7. The mobile phone combined with a large model to control a flight vehicle for taking photos according to claim 5, characterized in that: In the large-scale model aesthetic scoring module, a large number of high-scoring images are produced, and a large number of excellent photographs by photographers are collected, labeled, and scored as full or close to full marks. A large number of low-scoring images are produced, and the above photographs are asymmetrically expanded and their colors are randomly adjusted. They are then labeled and scored as 0 or close to 0 marks. Then, a regression model is trained, and each frame of the image is sent to the large-scale model aesthetic scoring module. If the score is higher than a set adjustable threshold, a result indicating that the image can be photographed is returned.
8. The mobile phone combined with a large model to control a flight vehicle for taking pictures, as described in claim 6 or 7, is characterized in that: In the flight command generation module, flight control commands are generated based on the difference between the coordinates of the object in the current photo and the ideal composition.
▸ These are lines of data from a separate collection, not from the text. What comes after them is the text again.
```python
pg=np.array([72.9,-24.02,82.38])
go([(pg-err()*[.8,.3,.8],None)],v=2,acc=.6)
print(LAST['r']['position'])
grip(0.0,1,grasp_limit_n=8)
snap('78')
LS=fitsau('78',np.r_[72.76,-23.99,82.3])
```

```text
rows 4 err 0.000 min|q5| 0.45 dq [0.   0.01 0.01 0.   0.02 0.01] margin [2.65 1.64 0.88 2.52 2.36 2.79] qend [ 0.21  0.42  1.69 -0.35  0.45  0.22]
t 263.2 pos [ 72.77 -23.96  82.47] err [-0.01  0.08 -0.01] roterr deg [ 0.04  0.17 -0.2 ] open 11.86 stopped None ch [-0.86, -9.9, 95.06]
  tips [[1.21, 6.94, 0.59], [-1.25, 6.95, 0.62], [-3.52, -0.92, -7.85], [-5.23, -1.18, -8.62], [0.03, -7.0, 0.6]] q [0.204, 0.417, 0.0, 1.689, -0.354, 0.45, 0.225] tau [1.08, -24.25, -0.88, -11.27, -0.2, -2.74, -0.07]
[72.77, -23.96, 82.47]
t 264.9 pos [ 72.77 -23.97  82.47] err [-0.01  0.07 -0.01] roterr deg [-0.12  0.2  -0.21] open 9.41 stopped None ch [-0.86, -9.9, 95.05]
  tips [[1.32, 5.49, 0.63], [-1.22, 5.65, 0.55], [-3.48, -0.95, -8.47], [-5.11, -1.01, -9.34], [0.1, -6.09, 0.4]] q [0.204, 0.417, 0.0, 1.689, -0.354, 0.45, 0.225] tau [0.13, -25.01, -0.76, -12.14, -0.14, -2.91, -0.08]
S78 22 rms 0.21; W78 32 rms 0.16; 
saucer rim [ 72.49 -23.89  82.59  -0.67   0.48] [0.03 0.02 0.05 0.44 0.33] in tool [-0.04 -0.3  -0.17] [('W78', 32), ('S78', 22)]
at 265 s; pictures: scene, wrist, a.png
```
9. The working method of the mobile phone combined with a large model to control the photographing device of the flight vehicle according to claim 1, characterized in that: It includes the following steps: (1) A mobile phone with a selfie app is installed on an aircraft; (2) The selfie app communicates with the background intelligent system via wireless network and sends the temporarily taken photos to the background intelligent system; (3) The composition analysis module of the background intelligent system performs composition analysis on the temporarily taken photos, gives the direction and distance of movement and generates flight control commands to adjust the position of the flying vehicle, and transmits them to the selfie APP through the wireless network; (4) The selfie app then distributes the photos to the flying vehicles; (5) The flight vehicle executes flight control commands and adjusts to a suitable position; (6) The selfie app optimizes the shooting parameters, shooting time and controls the phone camera to take pictures; (7) Determine whether the flight vehicle has moved to the optimal position. If the overall score of the photo is higher than the adjustable threshold, it has moved to the optimal position. If so, proceed to step (8); otherwise, jump to step (2). (8) The selfie app controls the flying vehicle to land, ending the entire photo-taking process.
10. The working method of the mobile phone combined with a large model to control the photographing device of the flight vehicle according to claim 9, characterized in that: Step (3) includes: (3.1) Image semantic segmentation and subject detection: a deep learning-based object detection model that outputs the location, bounding box, and category of objects in the image; (3.2) Determine whether the current image conforms to the following rules: determine the target according to the instructions given by the user, calculate the geometric / visual symmetry of the image, detect the proximity of the subject to the intersection of the nine-square grid, the depth of field and the prominence of the subject, and select low position, high position or horizontal position according to the known paradigm.